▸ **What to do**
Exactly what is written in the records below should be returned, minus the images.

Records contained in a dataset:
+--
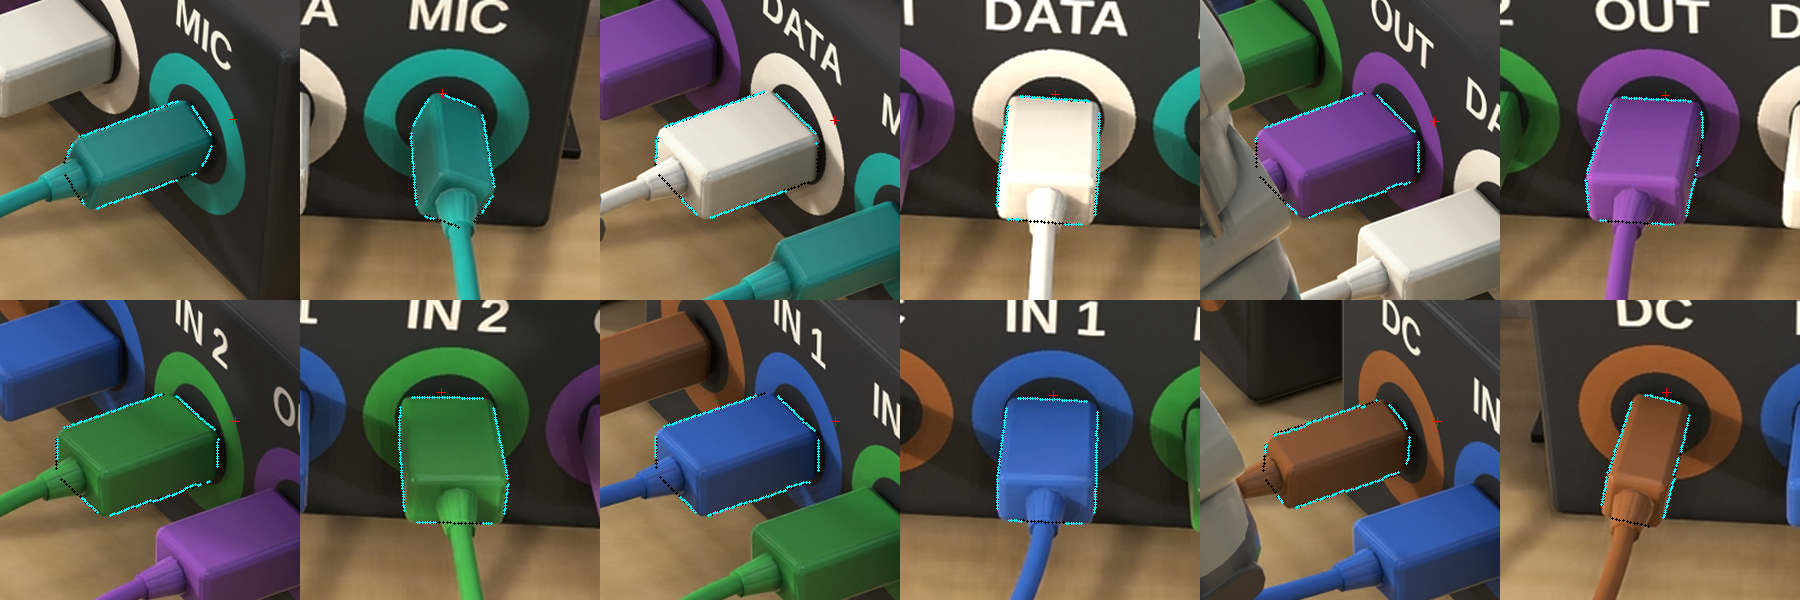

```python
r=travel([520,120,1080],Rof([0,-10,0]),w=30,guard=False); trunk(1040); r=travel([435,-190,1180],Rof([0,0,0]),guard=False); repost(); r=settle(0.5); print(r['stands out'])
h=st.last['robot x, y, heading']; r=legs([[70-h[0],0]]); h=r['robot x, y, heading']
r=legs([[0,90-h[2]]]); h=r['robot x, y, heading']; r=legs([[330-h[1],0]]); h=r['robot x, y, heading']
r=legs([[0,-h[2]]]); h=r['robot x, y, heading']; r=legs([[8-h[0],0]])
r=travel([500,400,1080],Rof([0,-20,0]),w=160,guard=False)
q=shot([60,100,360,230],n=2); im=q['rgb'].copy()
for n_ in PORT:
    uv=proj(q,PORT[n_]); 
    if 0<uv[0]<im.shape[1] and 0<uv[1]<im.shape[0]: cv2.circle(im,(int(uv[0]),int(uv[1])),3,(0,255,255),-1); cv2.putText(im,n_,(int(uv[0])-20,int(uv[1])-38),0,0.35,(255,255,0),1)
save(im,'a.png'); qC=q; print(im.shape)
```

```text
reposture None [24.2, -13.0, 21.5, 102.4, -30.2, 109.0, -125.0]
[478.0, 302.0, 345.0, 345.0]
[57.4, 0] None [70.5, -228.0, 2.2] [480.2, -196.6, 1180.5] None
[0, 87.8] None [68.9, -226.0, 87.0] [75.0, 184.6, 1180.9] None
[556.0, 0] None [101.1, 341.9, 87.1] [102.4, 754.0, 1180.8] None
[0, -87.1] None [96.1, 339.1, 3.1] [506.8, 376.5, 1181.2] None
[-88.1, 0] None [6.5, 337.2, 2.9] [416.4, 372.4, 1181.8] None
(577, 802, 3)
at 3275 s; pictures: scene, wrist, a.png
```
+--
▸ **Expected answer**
```python
r=travel([520,120,1080],Rof([0,-10,0]),w=30,guard=False); trunk(1040); r=travel([435,-190,1180],Rof([0,0,0]),guard=False); repost(); r=settle(0.5); print(r['stands out'])
h=st.last['robot x, y, heading']; r=legs([[70-h[0],0]]); h=r['robot x, y, heading']
r=legs([[0,90-h[2]]]); h=r['robot x, y, heading']; r=legs([[330-h[1],0]]); h=r['robot x, y, heading']
r=legs([[0,-h[2]]]); h=r['robot x, y, heading']; r=legs([[8-h[0],0]])
r=travel([500,400,1080],Rof([0,-20,0]),w=160,guard=False)
q=shot([60,100,360,230],n=2); im=q['rgb'].copy()
for n_ in PORT:
    uv=proj(q,PORT[n_]); 
    if 0<uv[0]<im.shape[1] and 0<uv[1]<im.shape[0]: cv2.circle(im,(int(uv[0]),int(uv[1])),3,(0,255,255),-1); cv2.putText(im,n_,(int(uv[0])-20,int(uv[1])-38),0,0.35,(255,255,0),1)
save(im,'a.png'); qC=q; print(im.shape)
```

```text
reposture None [24.2, -13.0, 21.5, 102.4, -30.2, 109.0, -125.0]
[478.0, 302.0, 345.0, 345.0]
[57.4, 0] None [70.5, -228.0, 2.2] [480.2, -196.6, 1180.5] None
[0, 87.8] None [68.9, -226.0, 87.0] [75.0, 184.6, 1180.9] None
[556.0, 0] None [101.1, 341.9, 87.1] [102.4, 754.0, 1180.8] None
[0, -87.1] None [96.1, 339.1, 3.1] [506.8, 376.5, 1181.2] None
[-88.1, 0] None [6.5, 337.2, 2.9] [416.4, 372.4, 1181.8] None
(577, 802, 3)
at 3275 s; pictures: scene, wrist, a.png
```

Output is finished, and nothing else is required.